Camminando per la casa al buio capì subito che mia madre non c'era perché  mio fratello si era addormentato con la luce accesa.
Spensi la luce e mi diressi prima nella mia camera, per prendere tutto il necessario, e poi  in bagno dove aprì l'acqua calda che cominciò a riempire la vasca. Quando arrivò quasi fino all'orlo, la chiusi e mi ci immersi completamente. Cominciai a giocare con l'acqua come una bambina, ma non mi sentì una scema nel mentre, feci diverse immersioni, mi districai i capelli e accarezzai le braccia.
Poi mi abbracciai, poggiando il mento sulle ginocchia e mi specchiai nella manopola argentata della vasca di fronte a me ricordandomi di quando ero bambina e facevo la stessa identica cosa. L'unica differenza era che quando ero piccola era mia madre a prepararmi il bagno e ad aiutarmi a lavarmi, mentre ora, in teoria, non potevamo farci il bagno perché avremmo consumato troppa acqua inutilmente.
In pratica io lo facevo lo stesso, di nascosto.

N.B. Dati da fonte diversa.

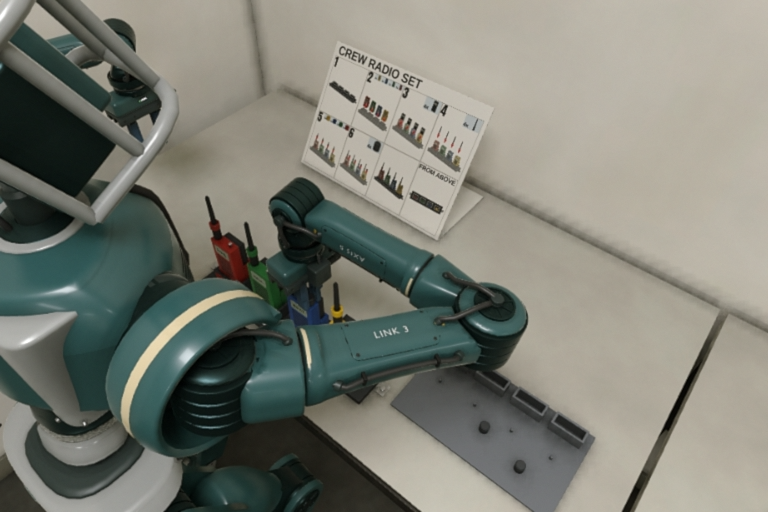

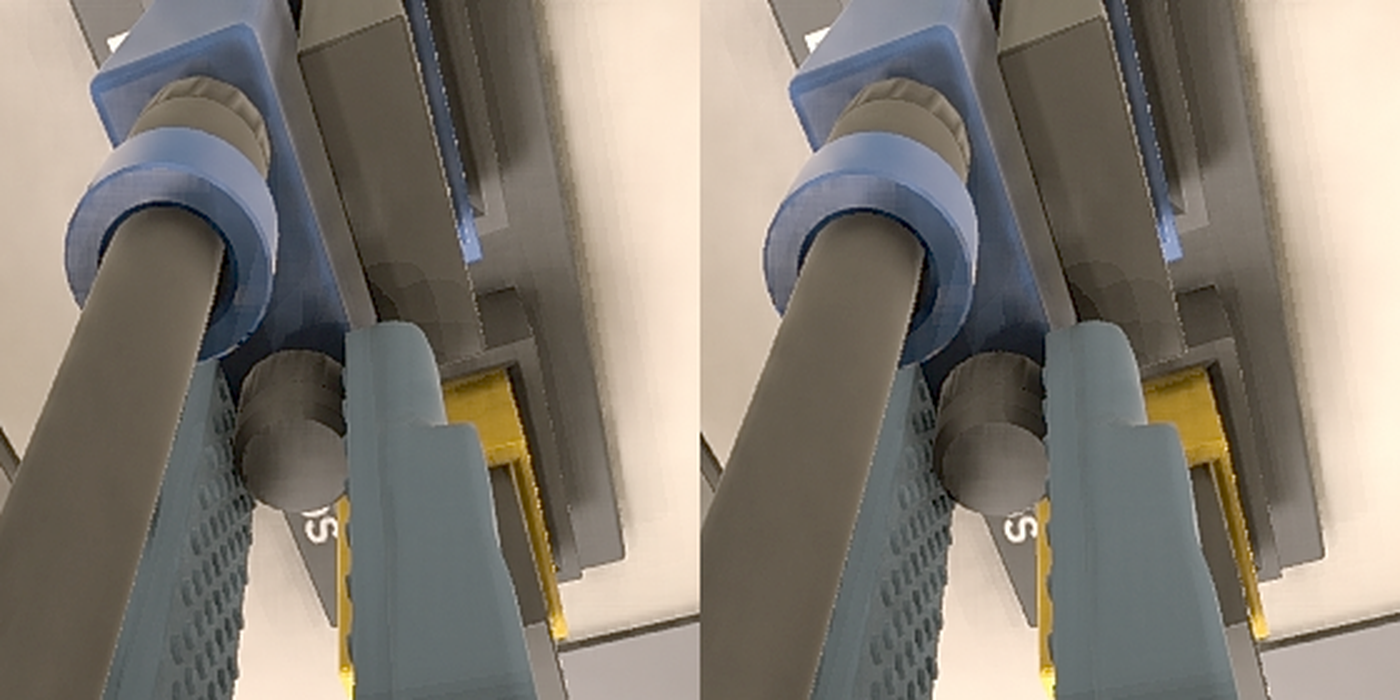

Mi concedevo un bagno, al posto della doccia, quando ne sentivo davvero la necessità. Diedi un occhiata all'orologio.
Le 03:26 e il giorno dopo (o meglio fra poche ore) sarebbe iniziato il primo giorno di scuola. L'estate era ufficialmente finita per me.
Come avrei fatto a sopravvivere alle sei ore di scuola che mi aspettavano senza dormire sul banco?! Magari saltando l'assemblea di inizio anno avrei potuto farmi una mezz'oretta di sonno.
Lo avrei scoperto solo l'indomani.

Uscì dalla vasca, avvolsi i capelli in un turbante e mi tamponai con l'asciugamano il corpo. Poi mi asciugai i capelli con il phone cercando di metterci più buona volontà e attenzione del solito (dato che non avrei avuto tempo di usare la piastra) e proprio mentre avevo quasi finito sentì la chiave nella toppa.
Chiusi subito l'asciugacapelli e diedi un'occhiata alla vasca, che si era svuotata completamente, mentre con una mano presi i vestiti e le ciabatte e con l'altra spesi la luce.
La mia camera era attaccata al bagno quindi mi bastò fare cinque passi in punta di piedi. Mentre sentivo mia madre togliersi le scarpe, gettai i vestiti sulla poltroncina proprio mentre lei faceva cadere la borsa a terra, e posai le ciabatte piano mentre mi infilavo nel letto e pronta a far finta di dormire.
Doveva aver comunque sentito le lenzuola spostarsi perché sussurrò
-"Ale?", mio fratello si svegliava sempre quando tornava o addirittura l'aspettava sveglio.
-"No sono io."dissi fingendo di avere la voce impastata dal sonno.
-"Sono la mamma amore, torna a dormire.", mi disse dandomi una carezza.
Le uniche dimostrazioni d'affetto che mi concedeva erano mentre dormivo.
Rimasi immobile mentre lei cercava di fare piano. Un secondo prima ero talmente sveglia che non sapevo cosa fare per addormentarmi un attimo dopo ero già nel mondo dell'incoscienza.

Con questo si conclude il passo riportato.